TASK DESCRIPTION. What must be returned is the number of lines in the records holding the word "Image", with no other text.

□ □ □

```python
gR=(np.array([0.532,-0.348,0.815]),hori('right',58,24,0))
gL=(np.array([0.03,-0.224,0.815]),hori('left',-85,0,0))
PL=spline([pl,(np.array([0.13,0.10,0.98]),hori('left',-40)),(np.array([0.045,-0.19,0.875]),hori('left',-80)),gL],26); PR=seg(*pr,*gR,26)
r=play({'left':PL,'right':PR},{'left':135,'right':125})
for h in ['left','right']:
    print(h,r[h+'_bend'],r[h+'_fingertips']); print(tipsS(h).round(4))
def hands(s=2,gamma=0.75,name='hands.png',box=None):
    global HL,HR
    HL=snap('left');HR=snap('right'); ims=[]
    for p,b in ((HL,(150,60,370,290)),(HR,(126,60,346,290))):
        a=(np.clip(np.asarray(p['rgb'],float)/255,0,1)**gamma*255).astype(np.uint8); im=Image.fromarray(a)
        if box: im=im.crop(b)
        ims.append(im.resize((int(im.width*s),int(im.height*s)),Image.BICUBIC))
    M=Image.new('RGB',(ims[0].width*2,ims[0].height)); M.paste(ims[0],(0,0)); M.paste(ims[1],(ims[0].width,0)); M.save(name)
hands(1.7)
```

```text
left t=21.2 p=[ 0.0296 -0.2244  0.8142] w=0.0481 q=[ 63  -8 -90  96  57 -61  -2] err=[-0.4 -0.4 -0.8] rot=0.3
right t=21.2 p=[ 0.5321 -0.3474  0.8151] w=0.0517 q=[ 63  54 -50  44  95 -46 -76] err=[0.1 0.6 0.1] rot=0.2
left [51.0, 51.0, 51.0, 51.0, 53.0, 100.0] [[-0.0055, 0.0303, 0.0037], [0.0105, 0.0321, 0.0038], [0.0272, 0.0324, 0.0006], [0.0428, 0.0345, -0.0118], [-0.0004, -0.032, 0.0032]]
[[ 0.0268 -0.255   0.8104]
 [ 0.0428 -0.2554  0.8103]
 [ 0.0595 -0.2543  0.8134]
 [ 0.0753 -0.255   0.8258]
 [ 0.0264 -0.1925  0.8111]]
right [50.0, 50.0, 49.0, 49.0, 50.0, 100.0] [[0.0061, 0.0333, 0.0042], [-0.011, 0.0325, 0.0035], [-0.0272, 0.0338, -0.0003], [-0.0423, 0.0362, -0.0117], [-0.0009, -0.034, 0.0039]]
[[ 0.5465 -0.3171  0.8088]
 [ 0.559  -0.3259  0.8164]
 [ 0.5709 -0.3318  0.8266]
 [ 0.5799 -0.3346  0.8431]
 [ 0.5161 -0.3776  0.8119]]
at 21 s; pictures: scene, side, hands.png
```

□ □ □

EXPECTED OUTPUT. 3